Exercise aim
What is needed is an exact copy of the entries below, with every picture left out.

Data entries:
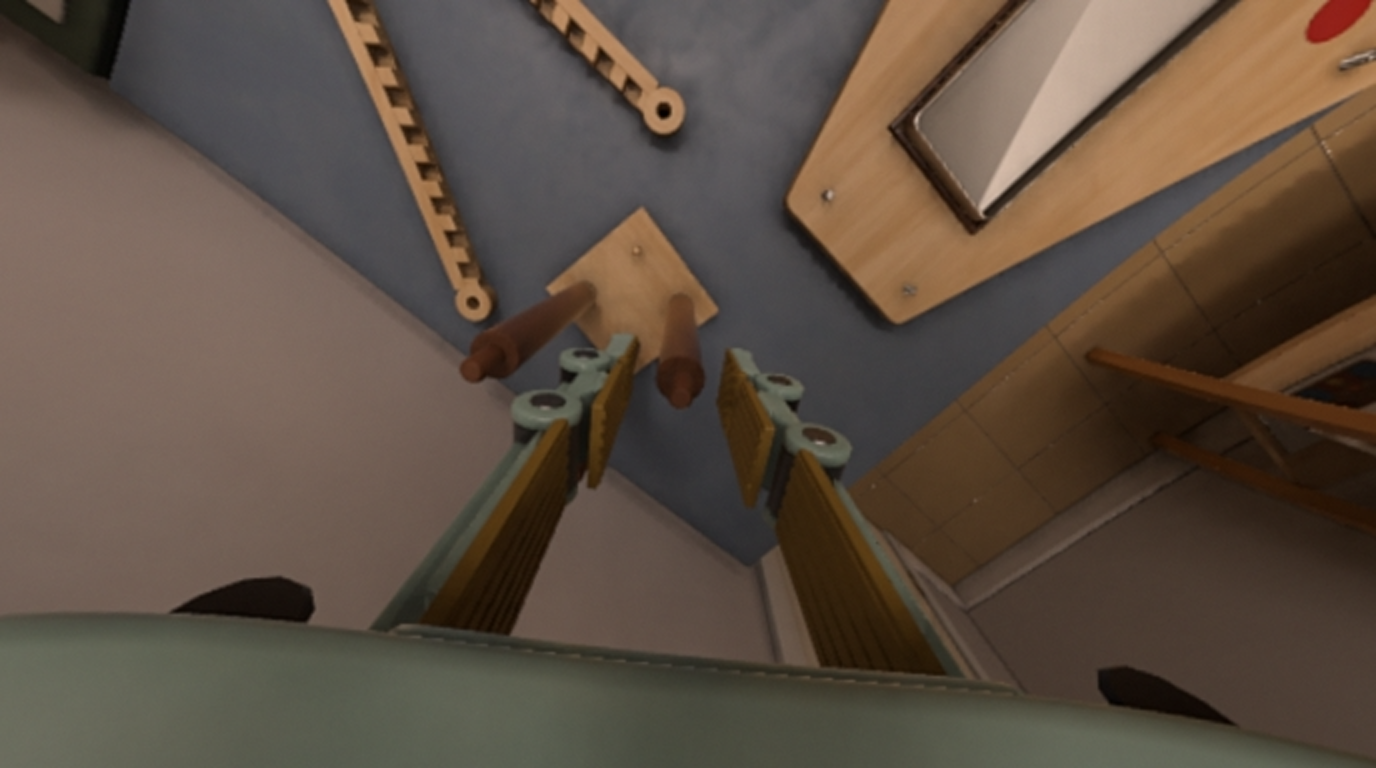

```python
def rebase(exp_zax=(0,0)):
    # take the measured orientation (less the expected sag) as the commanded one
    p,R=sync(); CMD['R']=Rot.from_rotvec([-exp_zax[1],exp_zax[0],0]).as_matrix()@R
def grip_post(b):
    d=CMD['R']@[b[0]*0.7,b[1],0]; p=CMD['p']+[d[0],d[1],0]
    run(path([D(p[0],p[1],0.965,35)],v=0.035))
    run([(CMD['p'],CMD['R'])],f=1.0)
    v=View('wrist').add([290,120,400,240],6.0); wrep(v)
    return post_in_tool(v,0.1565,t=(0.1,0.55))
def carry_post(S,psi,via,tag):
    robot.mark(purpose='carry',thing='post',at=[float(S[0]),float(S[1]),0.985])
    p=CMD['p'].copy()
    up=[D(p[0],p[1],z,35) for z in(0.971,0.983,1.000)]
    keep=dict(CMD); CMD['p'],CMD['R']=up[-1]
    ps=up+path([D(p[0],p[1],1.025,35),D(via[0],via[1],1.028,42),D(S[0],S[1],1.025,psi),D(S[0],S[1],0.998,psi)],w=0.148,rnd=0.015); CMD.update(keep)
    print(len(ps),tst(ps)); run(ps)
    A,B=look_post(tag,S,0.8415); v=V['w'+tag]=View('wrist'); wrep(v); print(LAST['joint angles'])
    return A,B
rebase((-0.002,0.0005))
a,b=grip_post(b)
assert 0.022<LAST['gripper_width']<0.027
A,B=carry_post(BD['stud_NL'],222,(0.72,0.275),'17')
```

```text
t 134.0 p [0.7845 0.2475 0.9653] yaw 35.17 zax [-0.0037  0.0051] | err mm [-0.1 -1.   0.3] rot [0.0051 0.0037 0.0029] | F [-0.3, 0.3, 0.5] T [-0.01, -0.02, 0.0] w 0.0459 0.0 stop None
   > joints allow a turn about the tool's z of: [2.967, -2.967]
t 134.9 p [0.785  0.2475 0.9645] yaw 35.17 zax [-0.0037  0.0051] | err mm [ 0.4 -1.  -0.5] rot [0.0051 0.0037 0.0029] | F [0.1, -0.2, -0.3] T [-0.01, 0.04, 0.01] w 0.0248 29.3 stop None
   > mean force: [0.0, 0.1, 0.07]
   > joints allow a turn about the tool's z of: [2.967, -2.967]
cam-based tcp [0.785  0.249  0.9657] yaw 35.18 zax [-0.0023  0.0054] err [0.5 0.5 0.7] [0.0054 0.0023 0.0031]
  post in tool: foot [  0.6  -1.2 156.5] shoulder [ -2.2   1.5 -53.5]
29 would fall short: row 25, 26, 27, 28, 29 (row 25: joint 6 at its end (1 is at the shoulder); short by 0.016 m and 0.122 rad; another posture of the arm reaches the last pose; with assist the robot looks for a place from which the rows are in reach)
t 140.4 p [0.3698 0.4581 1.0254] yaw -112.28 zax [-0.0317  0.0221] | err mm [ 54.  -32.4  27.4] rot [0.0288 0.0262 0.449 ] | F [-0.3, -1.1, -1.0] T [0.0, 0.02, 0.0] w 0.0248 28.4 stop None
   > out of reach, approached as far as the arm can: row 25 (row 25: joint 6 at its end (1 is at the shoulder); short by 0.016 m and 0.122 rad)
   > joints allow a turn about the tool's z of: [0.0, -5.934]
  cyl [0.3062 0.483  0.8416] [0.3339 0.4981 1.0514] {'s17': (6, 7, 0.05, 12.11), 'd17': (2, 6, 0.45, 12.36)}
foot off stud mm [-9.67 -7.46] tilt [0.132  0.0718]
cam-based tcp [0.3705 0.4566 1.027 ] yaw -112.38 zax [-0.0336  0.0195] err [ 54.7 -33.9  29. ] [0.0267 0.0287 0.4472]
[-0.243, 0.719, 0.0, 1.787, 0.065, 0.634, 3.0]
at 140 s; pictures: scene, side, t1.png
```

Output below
```python
def rebase(exp_zax=(0,0)):
    # take the measured orientation (less the expected sag) as the commanded one
    p,R=sync(); CMD['R']=Rot.from_rotvec([-exp_zax[1],exp_zax[0],0]).as_matrix()@R
def grip_post(b):
    d=CMD['R']@[b[0]*0.7,b[1],0]; p=CMD['p']+[d[0],d[1],0]
    run(path([D(p[0],p[1],0.965,35)],v=0.035))
    run([(CMD['p'],CMD['R'])],f=1.0)
    v=View('wrist').add([290,120,400,240],6.0); wrep(v)
    return post_in_tool(v,0.1565,t=(0.1,0.55))
def carry_post(S,psi,via,tag):
    robot.mark(purpose='carry',thing='post',at=[float(S[0]),float(S[1]),0.985])
    p=CMD['p'].copy()
    up=[D(p[0],p[1],z,35) for z in(0.971,0.983,1.000)]
    keep=dict(CMD); CMD['p'],CMD['R']=up[-1]
    ps=up+path([D(p[0],p[1],1.025,35),D(via[0],via[1],1.028,42),D(S[0],S[1],1.025,psi),D(S[0],S[1],0.998,psi)],w=0.148,rnd=0.015); CMD.update(keep)
    print(len(ps),tst(ps)); run(ps)
    A,B=look_post(tag,S,0.8415); v=V['w'+tag]=View('wrist'); wrep(v); print(LAST['joint angles'])
    return A,B
rebase((-0.002,0.0005))
a,b=grip_post(b)
assert 0.022<LAST['gripper_width']<0.027
A,B=carry_post(BD['stud_NL'],222,(0.72,0.275),'17')
```

```text
t 134.0 p [0.7845 0.2475 0.9653] yaw 35.17 zax [-0.0037  0.0051] | err mm [-0.1 -1.   0.3] rot [0.0051 0.0037 0.0029] | F [-0.3, 0.3, 0.5] T [-0.01, -0.02, 0.0] w 0.0459 0.0 stop None
   > joints allow a turn about the tool's z of: [2.967, -2.967]
t 134.9 p [0.785  0.2475 0.9645] yaw 35.17 zax [-0.0037  0.0051] | err mm [ 0.4 -1.  -0.5] rot [0.0051 0.0037 0.0029] | F [0.1, -0.2, -0.3] T [-0.01, 0.04, 0.01] w 0.0248 29.3 stop None
   > mean force: [0.0, 0.1, 0.07]
   > joints allow a turn about the tool's z of: [2.967, -2.967]
cam-based tcp [0.785  0.249  0.9657] yaw 35.18 zax [-0.0023  0.0054] err [0.5 0.5 0.7] [0.0054 0.0023 0.0031]
  post in tool: foot [  0.6  -1.2 156.5] shoulder [ -2.2   1.5 -53.5]
29 would fall short: row 25, 26, 27, 28, 29 (row 25: joint 6 at its end (1 is at the shoulder); short by 0.016 m and 0.122 rad; another posture of the arm reaches the last pose; with assist the robot looks for a place from which the rows are in reach)
t 140.4 p [0.3698 0.4581 1.0254] yaw -112.28 zax [-0.0317  0.0221] | err mm [ 54.  -32.4  27.4] rot [0.0288 0.0262 0.449 ] | F [-0.3, -1.1, -1.0] T [0.0, 0.02, 0.0] w 0.0248 28.4 stop None
   > out of reach, approached as far as the arm can: row 25 (row 25: joint 6 at its end (1 is at the shoulder); short by 0.016 m and 0.122 rad)
   > joints allow a turn about the tool's z of: [0.0, -5.934]
  cyl [0.3062 0.483  0.8416] [0.3339 0.4981 1.0514] {'s17': (6, 7, 0.05, 12.11), 'd17': (2, 6, 0.45, 12.36)}
foot off stud mm [-9.67 -7.46] tilt [0.132  0.0718]
cam-based tcp [0.3705 0.4566 1.027 ] yaw -112.38 zax [-0.0336  0.0195] err [ 54.7 -33.9  29. ] [0.0267 0.0287 0.4472]
[-0.243, 0.719, 0.0, 1.787, 0.065, 0.634, 3.0]
at 140 s; pictures: scene, side, t1.png
```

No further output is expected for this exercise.